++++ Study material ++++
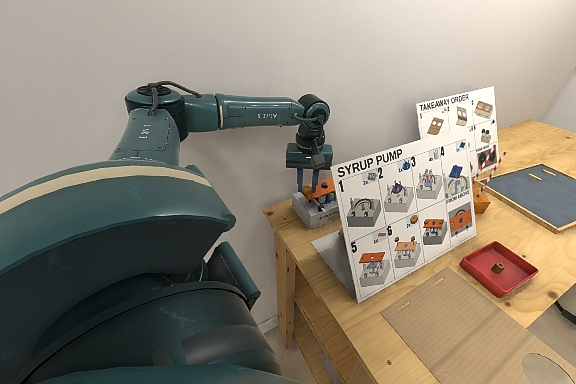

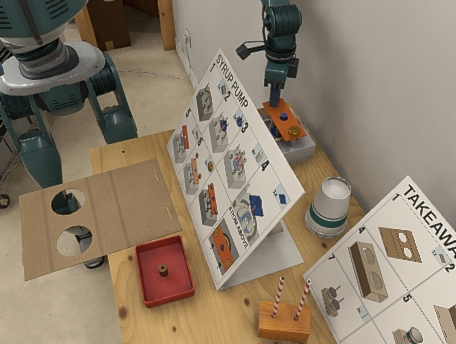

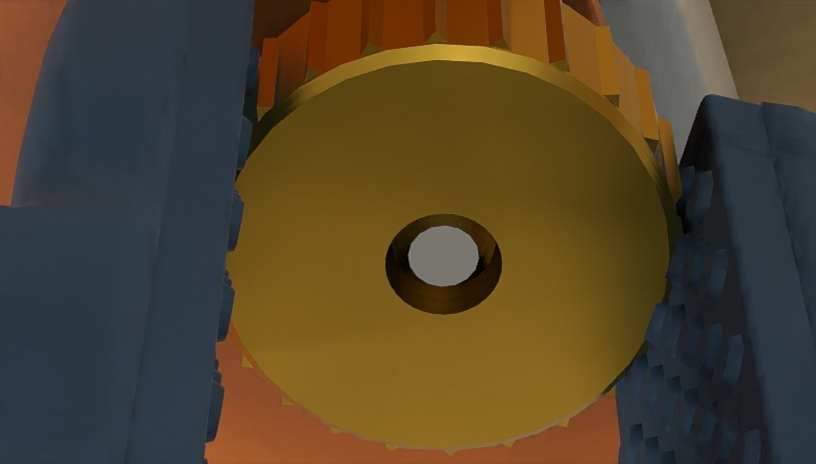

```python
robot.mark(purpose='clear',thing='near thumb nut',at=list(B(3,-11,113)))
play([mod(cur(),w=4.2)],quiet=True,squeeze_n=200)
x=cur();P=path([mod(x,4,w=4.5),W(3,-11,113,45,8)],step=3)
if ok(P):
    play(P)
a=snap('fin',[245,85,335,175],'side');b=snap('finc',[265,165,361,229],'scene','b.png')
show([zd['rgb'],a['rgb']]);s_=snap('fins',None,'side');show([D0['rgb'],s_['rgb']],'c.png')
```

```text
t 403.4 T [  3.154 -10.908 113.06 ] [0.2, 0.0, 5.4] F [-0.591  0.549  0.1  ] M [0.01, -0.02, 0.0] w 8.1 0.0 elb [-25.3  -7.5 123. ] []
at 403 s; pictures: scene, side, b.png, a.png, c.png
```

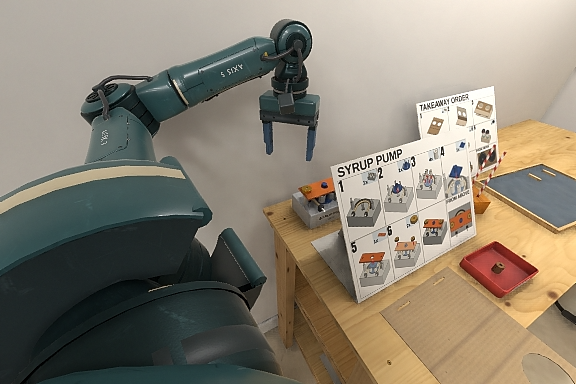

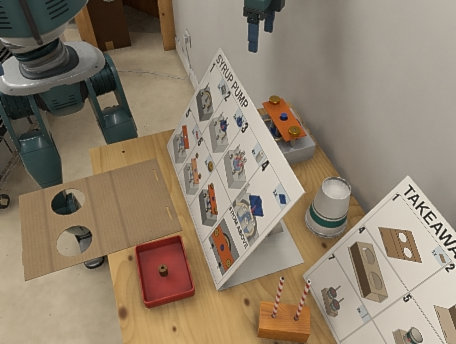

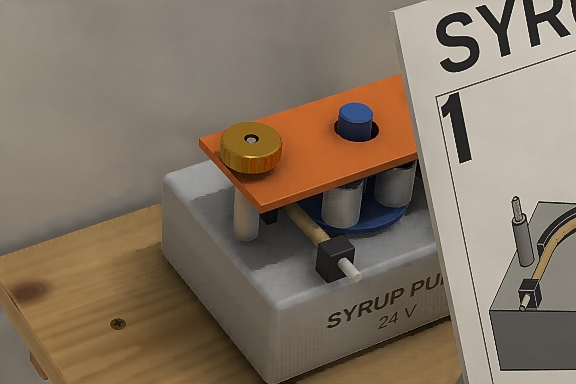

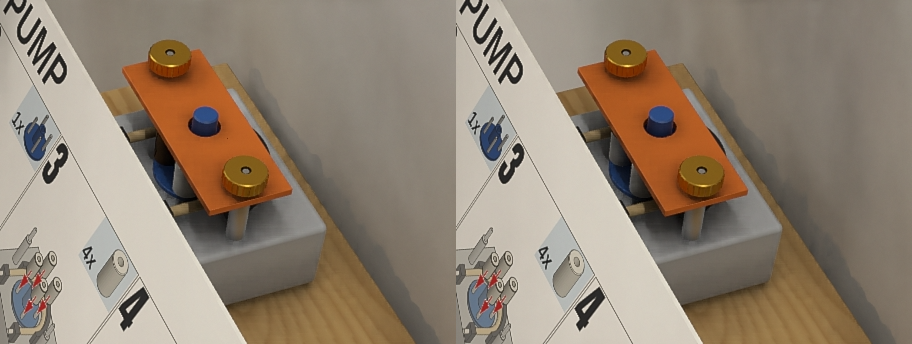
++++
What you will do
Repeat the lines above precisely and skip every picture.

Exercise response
```python
robot.mark(purpose='clear',thing='near thumb nut',at=list(B(3,-11,113)))
play([mod(cur(),w=4.2)],quiet=True,squeeze_n=200)
x=cur();P=path([mod(x,4,w=4.5),W(3,-11,113,45,8)],step=3)
if ok(P):
    play(P)
a=snap('fin',[245,85,335,175],'side');b=snap('finc',[265,165,361,229],'scene','b.png')
show([zd['rgb'],a['rgb']]);s_=snap('fins',None,'side');show([D0['rgb'],s_['rgb']],'c.png')
```

```text
t 403.4 T [  3.154 -10.908 113.06 ] [0.2, 0.0, 5.4] F [-0.591  0.549  0.1  ] M [0.01, -0.02, 0.0] w 8.1 0.0 elb [-25.3  -7.5 123. ] []
at 403 s; pictures: scene, side, b.png, a.png, c.png
```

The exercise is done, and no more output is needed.